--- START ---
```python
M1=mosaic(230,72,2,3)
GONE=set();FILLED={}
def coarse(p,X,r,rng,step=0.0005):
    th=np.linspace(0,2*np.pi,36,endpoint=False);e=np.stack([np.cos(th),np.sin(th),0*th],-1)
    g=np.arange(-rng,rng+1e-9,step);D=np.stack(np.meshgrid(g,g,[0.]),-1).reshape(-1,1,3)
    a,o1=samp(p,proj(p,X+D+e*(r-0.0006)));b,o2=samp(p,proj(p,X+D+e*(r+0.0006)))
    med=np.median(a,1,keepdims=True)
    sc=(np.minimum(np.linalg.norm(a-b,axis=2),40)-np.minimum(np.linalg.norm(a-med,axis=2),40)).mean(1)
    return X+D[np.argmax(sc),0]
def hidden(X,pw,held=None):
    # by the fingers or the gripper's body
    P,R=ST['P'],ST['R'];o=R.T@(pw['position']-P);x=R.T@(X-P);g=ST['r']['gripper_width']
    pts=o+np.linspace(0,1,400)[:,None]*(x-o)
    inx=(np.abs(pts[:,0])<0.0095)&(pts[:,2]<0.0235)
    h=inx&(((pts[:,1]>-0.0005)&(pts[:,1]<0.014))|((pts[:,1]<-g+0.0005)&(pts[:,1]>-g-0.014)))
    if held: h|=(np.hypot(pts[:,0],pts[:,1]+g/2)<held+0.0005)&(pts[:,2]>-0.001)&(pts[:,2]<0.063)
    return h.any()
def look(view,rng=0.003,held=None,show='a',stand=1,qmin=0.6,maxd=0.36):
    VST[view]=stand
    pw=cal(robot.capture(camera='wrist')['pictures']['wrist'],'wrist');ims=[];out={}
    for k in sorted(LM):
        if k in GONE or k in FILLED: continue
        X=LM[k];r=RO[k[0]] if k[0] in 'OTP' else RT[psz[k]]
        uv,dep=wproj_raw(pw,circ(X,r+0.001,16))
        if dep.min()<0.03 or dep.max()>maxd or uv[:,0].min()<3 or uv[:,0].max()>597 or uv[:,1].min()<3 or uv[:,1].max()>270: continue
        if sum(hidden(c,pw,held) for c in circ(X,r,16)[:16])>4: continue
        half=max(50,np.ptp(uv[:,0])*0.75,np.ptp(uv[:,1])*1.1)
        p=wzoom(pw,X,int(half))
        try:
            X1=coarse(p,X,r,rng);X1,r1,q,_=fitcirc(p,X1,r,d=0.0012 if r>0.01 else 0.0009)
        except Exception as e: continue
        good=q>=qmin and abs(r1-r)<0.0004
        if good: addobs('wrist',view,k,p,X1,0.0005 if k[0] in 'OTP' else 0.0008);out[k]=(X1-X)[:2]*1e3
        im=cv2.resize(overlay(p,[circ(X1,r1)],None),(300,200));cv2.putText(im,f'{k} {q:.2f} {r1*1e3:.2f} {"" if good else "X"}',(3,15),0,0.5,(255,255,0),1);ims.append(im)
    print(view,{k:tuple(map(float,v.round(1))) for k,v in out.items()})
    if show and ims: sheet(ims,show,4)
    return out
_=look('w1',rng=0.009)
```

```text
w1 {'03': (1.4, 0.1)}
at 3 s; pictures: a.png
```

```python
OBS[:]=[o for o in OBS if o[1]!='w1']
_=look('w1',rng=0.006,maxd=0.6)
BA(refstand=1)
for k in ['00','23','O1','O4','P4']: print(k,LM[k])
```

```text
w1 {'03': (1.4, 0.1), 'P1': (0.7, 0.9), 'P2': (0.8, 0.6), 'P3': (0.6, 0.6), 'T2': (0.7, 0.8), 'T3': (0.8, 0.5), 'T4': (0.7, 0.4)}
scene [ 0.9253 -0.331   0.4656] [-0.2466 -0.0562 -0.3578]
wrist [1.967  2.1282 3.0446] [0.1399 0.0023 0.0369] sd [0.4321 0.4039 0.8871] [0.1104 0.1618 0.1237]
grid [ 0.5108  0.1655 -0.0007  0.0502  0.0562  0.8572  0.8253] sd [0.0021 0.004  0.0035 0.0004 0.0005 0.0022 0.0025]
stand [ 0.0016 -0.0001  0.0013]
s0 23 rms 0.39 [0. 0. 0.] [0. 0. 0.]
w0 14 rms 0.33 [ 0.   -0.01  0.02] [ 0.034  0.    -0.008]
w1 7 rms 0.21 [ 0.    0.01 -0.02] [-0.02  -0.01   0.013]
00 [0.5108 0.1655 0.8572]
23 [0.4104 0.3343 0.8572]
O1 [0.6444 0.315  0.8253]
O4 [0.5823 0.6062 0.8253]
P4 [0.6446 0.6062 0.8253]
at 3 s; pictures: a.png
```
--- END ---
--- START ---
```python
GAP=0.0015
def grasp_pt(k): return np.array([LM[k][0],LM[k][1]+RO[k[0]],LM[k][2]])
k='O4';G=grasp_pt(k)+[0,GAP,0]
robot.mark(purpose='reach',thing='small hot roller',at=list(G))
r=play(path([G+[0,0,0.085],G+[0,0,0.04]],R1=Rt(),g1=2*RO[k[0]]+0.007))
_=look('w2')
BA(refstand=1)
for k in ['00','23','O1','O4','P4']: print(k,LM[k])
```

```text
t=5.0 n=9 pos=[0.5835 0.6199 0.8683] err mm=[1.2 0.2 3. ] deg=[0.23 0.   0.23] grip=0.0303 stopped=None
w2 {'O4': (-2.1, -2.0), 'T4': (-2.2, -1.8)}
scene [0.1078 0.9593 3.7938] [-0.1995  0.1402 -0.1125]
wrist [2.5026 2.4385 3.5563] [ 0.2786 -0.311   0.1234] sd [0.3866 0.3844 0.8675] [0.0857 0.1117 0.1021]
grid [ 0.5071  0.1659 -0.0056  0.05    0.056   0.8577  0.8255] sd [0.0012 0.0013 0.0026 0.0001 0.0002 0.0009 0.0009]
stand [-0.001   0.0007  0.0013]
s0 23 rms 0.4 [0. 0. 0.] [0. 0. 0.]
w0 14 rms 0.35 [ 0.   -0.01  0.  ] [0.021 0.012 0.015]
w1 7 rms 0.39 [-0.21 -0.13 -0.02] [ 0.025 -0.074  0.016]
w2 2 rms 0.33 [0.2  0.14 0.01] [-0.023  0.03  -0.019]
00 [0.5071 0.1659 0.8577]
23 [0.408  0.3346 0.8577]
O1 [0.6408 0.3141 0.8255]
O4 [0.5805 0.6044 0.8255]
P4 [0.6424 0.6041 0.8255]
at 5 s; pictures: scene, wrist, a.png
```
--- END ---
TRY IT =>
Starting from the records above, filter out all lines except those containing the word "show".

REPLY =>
def look(view,rng=0.003,held=None,show='a',stand=1,qmin=0.6,maxd=0.36):
    if show and ims: sheet(ims,show,4)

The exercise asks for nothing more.